Ve derler ki, bugün bile bazı kış gecelerinde, rüzgâr ağaçların arasında dolanırken, ay, sisli bir denizde bata çıka ilerleyen bir gemi gibi, bir görünür, bir kaybolurken, ufuk çizgisine yakın, bozkırın üzerinde kıvrılarak ilerleyen yol, ay ışığının altında gökyüzüne bağlanmış bir kurdela gibi kıvrılırken; bir eşkıya atını sürer. Sürer, eski hanın bahçesindeki kapıda belirir.

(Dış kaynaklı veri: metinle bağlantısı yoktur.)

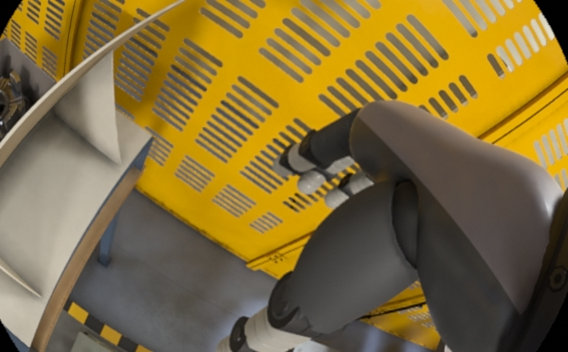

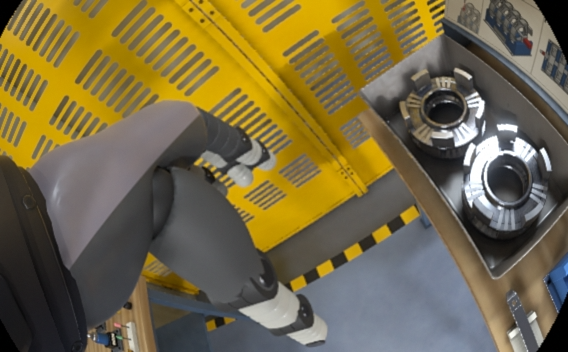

Hanın bahçesinde, kapı önündeki taş döşemede tıkırtısı ve çınlaması duyulur, kamçısıyla sımsıkı kapatılmış, sürgülenmiş panjurlara hafifçe vurur. Pencereye doğru hafifçe bir ıslık melodisi çalar, han sahibinin kara gözlü kızı Bess, karanlıkta saçlarını örerken ıslığı duyar.


*Alfred Noyes’in manzum öyküsü “The Highwayman”in, Türkçe nesir çevirisidir.

Türkçe'ye çeviren: M. Bahadırhan Dinçaslan

Orijinal şiir: Alfred Noyes

Bestelenmiş kısmını burayı tıklayarak dinleyebilirsiniz.

 
mbdincaslan.com | © 2024 Tüm Hakları Saklıdır

  • Mevcut yorum yok.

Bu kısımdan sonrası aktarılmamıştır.